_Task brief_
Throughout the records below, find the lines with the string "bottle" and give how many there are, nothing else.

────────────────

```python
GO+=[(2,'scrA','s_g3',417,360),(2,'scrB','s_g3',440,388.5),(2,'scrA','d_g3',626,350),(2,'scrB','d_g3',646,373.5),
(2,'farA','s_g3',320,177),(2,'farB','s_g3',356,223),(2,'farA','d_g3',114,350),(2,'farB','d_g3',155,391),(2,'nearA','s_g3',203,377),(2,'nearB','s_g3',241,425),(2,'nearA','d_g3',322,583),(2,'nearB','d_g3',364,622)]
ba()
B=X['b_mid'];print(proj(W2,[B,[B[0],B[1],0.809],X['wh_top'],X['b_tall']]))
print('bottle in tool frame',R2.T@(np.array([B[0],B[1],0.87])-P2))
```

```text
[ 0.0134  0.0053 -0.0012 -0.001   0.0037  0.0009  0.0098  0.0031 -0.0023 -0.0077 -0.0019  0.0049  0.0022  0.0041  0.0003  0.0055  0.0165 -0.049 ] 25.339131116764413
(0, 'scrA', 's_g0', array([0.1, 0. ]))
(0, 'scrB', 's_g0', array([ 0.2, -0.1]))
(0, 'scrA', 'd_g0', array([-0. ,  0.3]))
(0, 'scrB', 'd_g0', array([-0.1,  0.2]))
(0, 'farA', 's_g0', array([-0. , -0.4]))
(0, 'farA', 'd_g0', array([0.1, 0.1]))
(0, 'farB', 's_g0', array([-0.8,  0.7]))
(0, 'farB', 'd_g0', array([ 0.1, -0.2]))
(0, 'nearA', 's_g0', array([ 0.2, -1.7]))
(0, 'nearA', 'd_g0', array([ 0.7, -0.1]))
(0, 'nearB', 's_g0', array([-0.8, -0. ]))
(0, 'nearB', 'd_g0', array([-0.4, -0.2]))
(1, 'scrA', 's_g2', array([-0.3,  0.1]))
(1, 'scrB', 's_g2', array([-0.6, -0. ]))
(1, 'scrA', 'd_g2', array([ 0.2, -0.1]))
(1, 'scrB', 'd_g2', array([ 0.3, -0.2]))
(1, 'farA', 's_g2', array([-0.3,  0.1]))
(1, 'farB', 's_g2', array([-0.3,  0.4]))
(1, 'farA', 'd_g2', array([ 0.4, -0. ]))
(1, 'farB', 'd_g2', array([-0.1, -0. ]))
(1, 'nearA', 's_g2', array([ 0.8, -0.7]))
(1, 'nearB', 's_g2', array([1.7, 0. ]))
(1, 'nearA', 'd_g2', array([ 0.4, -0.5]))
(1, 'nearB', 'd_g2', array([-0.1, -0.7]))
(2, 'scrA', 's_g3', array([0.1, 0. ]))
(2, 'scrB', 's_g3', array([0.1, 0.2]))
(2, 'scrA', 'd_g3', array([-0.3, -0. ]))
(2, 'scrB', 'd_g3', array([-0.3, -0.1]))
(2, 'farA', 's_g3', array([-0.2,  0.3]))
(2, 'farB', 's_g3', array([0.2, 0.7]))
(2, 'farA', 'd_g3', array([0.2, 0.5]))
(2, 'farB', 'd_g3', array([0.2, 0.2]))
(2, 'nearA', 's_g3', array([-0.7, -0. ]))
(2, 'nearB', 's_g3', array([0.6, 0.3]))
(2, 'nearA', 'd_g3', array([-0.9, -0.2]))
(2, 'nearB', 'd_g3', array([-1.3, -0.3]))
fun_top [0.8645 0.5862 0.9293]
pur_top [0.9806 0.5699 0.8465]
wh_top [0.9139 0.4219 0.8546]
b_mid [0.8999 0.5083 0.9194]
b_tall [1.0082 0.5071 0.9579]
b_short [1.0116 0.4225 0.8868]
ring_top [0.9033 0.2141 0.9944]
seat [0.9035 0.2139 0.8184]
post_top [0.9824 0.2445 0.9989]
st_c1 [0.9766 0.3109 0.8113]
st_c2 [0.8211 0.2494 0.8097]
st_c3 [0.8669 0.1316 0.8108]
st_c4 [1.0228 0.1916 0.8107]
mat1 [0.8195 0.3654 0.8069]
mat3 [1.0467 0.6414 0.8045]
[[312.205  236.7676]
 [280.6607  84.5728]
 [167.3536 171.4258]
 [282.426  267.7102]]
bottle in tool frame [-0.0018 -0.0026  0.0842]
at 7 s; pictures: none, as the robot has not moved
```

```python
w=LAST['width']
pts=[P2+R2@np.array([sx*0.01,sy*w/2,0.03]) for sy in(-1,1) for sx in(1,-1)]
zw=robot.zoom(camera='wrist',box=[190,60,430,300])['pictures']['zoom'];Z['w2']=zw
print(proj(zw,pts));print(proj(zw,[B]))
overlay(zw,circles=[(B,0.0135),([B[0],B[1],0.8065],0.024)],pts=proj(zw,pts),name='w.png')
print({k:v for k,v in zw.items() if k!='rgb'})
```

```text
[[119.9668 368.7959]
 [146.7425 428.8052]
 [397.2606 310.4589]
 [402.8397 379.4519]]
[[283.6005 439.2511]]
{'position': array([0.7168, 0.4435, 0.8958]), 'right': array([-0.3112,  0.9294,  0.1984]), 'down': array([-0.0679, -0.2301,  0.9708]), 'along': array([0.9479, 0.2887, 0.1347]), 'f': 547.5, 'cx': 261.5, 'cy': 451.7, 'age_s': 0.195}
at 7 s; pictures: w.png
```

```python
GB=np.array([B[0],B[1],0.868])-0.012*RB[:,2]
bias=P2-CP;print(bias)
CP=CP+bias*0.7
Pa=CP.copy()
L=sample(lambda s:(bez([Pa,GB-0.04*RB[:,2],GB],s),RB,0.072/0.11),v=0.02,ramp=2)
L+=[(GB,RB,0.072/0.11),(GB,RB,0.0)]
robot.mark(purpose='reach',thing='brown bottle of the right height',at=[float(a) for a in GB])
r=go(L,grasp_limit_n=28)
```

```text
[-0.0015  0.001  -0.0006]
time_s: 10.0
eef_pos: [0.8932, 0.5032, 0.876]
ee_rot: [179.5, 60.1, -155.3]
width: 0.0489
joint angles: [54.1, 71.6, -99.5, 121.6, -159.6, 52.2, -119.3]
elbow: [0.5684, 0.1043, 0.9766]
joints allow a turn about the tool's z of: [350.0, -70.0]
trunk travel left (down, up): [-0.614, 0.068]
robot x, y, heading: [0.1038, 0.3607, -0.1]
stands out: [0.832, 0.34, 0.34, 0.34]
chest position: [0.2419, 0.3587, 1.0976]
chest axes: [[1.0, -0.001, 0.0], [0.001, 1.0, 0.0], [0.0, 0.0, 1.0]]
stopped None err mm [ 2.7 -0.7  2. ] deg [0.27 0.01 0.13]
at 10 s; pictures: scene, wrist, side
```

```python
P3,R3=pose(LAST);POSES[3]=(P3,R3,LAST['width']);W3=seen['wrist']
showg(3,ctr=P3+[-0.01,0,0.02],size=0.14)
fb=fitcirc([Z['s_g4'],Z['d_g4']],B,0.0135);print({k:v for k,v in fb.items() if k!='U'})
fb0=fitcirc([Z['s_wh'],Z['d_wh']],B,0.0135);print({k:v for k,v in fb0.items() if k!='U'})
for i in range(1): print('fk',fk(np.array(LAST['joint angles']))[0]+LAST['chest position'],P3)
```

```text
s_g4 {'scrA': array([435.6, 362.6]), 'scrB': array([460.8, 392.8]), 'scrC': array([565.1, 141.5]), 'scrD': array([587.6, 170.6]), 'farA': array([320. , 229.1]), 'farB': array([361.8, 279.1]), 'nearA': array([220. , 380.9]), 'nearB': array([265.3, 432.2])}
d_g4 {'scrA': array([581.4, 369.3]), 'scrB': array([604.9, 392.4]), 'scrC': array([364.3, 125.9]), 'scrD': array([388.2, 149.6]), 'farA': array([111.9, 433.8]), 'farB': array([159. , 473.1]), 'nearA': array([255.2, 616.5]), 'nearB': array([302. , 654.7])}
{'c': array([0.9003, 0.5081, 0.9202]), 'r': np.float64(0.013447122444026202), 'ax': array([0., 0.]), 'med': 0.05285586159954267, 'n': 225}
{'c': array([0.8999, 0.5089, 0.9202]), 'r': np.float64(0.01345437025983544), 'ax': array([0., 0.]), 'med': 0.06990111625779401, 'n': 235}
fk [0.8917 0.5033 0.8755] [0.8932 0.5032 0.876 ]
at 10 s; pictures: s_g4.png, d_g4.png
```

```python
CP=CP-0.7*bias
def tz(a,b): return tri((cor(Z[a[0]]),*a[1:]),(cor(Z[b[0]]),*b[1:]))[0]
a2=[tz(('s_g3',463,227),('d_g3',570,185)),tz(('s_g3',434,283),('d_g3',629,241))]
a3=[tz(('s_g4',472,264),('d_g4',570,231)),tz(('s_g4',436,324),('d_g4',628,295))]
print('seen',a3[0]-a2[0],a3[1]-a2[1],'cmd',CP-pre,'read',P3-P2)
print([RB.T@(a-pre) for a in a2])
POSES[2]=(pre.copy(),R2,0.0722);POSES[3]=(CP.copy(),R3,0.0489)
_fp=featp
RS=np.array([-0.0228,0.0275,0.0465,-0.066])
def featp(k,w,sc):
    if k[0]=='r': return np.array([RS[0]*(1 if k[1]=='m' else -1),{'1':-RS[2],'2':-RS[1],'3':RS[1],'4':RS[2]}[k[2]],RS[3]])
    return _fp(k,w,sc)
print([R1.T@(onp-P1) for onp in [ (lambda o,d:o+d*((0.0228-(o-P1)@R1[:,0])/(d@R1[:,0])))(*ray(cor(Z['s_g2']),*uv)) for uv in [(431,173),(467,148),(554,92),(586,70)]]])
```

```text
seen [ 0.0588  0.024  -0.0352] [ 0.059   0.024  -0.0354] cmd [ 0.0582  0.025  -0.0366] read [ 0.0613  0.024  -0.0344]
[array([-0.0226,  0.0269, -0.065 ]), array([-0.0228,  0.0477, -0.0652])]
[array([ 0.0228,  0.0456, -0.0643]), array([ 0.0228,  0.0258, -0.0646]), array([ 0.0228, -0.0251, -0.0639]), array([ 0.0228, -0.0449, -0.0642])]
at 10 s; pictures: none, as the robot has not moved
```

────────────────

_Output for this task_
3